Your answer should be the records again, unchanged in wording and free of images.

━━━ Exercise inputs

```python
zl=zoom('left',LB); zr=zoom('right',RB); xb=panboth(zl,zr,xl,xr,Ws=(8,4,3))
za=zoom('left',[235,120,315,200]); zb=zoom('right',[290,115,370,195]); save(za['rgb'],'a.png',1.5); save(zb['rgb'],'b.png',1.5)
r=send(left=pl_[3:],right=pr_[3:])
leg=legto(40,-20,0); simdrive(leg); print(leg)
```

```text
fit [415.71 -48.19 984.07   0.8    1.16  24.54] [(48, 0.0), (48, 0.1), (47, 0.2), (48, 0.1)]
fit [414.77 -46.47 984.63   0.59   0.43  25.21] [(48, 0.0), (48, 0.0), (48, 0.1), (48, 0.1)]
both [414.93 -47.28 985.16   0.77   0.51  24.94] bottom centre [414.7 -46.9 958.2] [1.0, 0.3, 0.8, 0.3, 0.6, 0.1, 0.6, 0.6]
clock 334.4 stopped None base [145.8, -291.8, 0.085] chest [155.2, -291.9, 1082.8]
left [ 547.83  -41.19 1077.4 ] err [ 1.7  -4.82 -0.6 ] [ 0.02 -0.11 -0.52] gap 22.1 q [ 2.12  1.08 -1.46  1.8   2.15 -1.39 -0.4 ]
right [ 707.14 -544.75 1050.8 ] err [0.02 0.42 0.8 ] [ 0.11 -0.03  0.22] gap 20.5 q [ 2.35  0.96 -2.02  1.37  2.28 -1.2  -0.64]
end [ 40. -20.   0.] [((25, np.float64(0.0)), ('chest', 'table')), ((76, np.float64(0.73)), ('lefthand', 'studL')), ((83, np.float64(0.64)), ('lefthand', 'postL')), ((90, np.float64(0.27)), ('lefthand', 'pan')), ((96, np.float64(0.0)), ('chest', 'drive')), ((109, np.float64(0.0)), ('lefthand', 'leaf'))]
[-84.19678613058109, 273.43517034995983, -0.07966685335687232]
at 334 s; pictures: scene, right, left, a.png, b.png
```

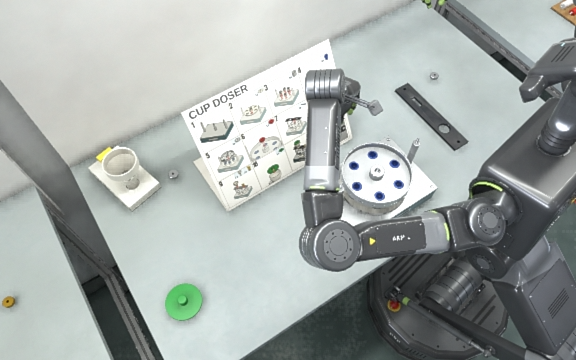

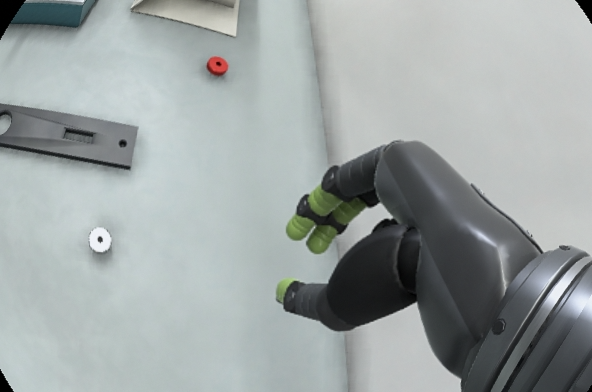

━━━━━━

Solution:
```python
zl=zoom('left',LB); zr=zoom('right',RB); xb=panboth(zl,zr,xl,xr,Ws=(8,4,3))
za=zoom('left',[235,120,315,200]); zb=zoom('right',[290,115,370,195]); save(za['rgb'],'a.png',1.5); save(zb['rgb'],'b.png',1.5)
r=send(left=pl_[3:],right=pr_[3:])
leg=legto(40,-20,0); simdrive(leg); print(leg)
```

```text
fit [415.71 -48.19 984.07   0.8    1.16  24.54] [(48, 0.0), (48, 0.1), (47, 0.2), (48, 0.1)]
fit [414.77 -46.47 984.63   0.59   0.43  25.21] [(48, 0.0), (48, 0.0), (48, 0.1), (48, 0.1)]
both [414.93 -47.28 985.16   0.77   0.51  24.94] bottom centre [414.7 -46.9 958.2] [1.0, 0.3, 0.8, 0.3, 0.6, 0.1, 0.6, 0.6]
clock 334.4 stopped None base [145.8, -291.8, 0.085] chest [155.2, -291.9, 1082.8]
left [ 547.83  -41.19 1077.4 ] err [ 1.7  -4.82 -0.6 ] [ 0.02 -0.11 -0.52] gap 22.1 q [ 2.12  1.08 -1.46  1.8   2.15 -1.39 -0.4 ]
right [ 707.14 -544.75 1050.8 ] err [0.02 0.42 0.8 ] [ 0.11 -0.03  0.22] gap 20.5 q [ 2.35  0.96 -2.02  1.37  2.28 -1.2  -0.64]
end [ 40. -20.   0.] [((25, np.float64(0.0)), ('chest', 'table')), ((76, np.float64(0.73)), ('lefthand', 'studL')), ((83, np.float64(0.64)), ('lefthand', 'postL')), ((90, np.float64(0.27)), ('lefthand', 'pan')), ((96, np.float64(0.0)), ('chest', 'drive')), ((109, np.float64(0.0)), ('lefthand', 'leaf'))]
[-84.19678613058109, 273.43517034995983, -0.07966685335687232]
at 334 s; pictures: scene, right, left, a.png, b.png
```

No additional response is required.